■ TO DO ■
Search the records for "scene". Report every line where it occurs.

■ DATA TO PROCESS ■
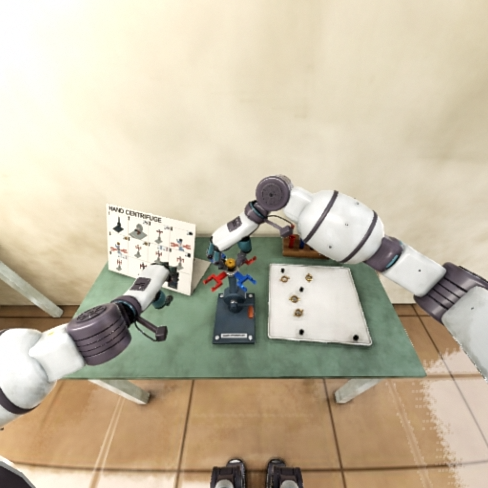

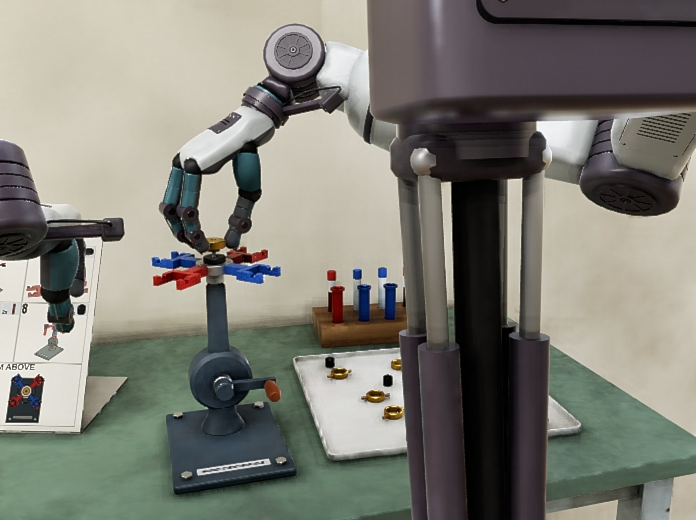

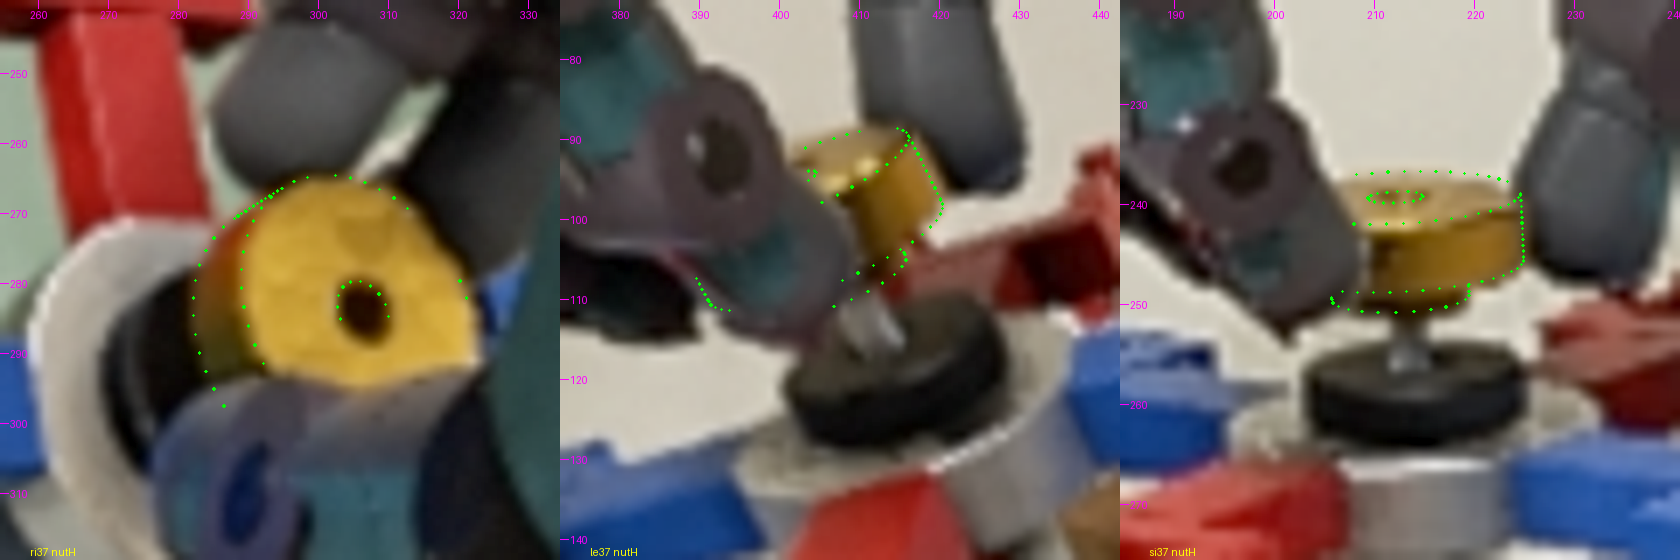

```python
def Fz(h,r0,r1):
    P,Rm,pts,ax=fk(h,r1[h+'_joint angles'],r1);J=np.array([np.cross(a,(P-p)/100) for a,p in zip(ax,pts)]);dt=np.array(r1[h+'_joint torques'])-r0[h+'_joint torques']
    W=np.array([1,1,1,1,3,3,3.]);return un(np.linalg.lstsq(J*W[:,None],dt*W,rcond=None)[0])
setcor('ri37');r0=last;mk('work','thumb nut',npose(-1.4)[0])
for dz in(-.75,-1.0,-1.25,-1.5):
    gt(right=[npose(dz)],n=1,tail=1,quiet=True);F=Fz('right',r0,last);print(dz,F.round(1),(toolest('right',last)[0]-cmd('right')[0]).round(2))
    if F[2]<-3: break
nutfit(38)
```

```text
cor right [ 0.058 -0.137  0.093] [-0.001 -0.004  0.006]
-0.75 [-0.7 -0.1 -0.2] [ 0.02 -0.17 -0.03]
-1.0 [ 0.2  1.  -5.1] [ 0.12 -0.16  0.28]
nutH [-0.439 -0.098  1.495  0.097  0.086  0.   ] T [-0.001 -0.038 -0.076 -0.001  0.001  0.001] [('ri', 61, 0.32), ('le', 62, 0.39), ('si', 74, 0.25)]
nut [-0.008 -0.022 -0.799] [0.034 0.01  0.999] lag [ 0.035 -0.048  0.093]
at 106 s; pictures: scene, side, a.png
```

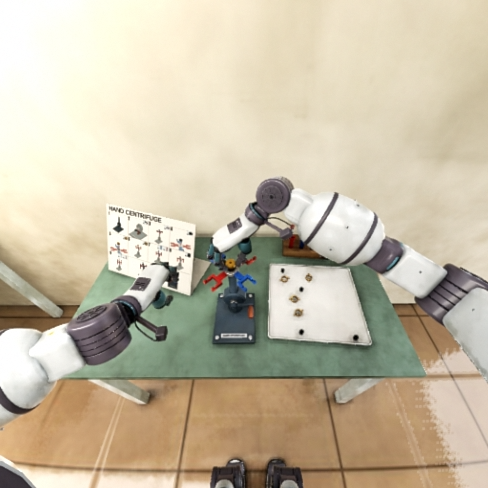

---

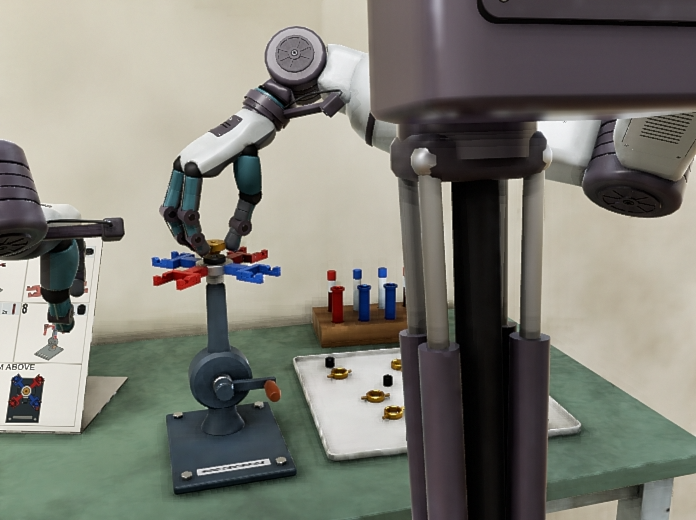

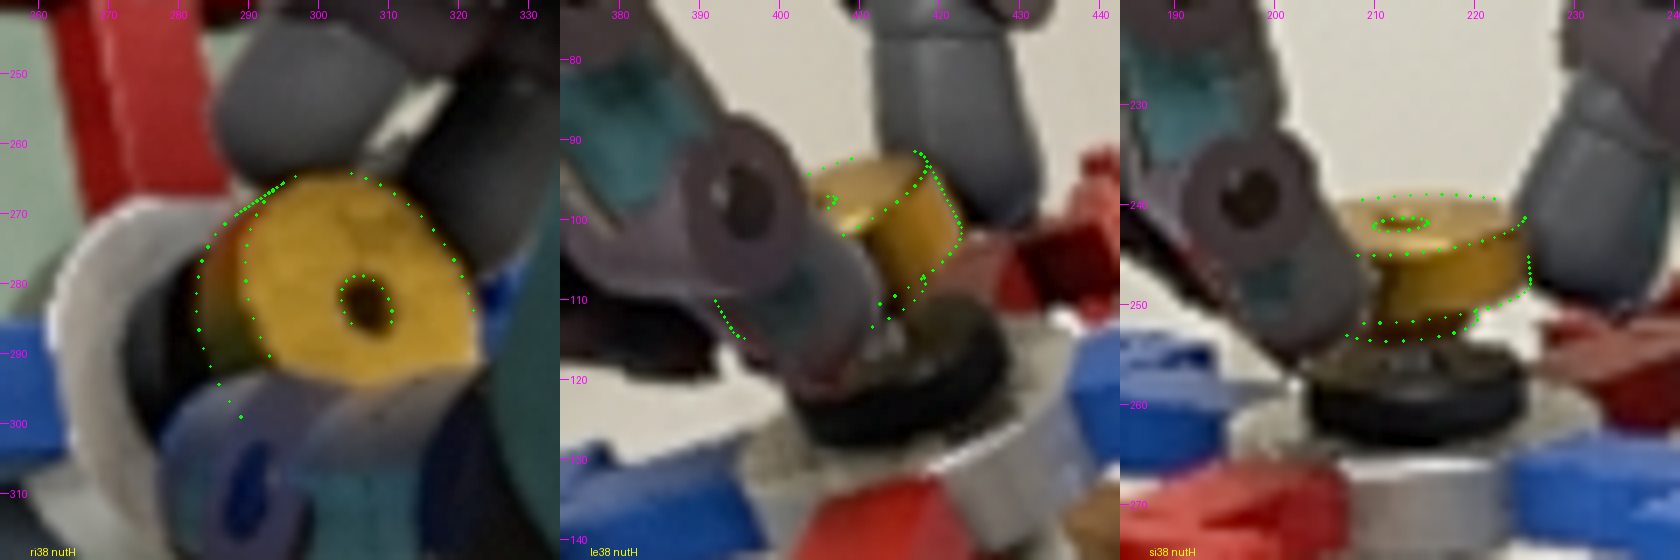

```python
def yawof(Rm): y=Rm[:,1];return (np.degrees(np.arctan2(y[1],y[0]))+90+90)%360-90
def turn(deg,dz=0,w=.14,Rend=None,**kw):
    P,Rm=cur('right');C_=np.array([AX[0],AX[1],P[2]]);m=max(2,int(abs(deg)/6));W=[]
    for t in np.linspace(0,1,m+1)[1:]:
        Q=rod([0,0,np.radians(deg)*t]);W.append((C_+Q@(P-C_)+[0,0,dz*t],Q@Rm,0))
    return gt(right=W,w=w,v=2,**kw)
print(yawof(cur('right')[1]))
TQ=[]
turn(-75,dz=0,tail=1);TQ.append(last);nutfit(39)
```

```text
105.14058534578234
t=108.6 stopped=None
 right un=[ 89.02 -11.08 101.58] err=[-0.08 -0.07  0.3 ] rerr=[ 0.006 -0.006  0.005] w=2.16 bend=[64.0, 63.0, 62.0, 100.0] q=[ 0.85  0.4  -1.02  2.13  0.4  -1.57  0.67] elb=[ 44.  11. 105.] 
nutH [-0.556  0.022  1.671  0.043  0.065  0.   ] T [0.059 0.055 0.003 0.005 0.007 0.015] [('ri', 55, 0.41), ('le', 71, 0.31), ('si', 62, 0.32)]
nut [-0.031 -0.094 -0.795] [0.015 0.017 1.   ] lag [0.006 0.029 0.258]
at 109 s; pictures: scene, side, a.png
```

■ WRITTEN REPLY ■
at 106 s; pictures: scene, side, a.png
at 109 s; pictures: scene, side, a.png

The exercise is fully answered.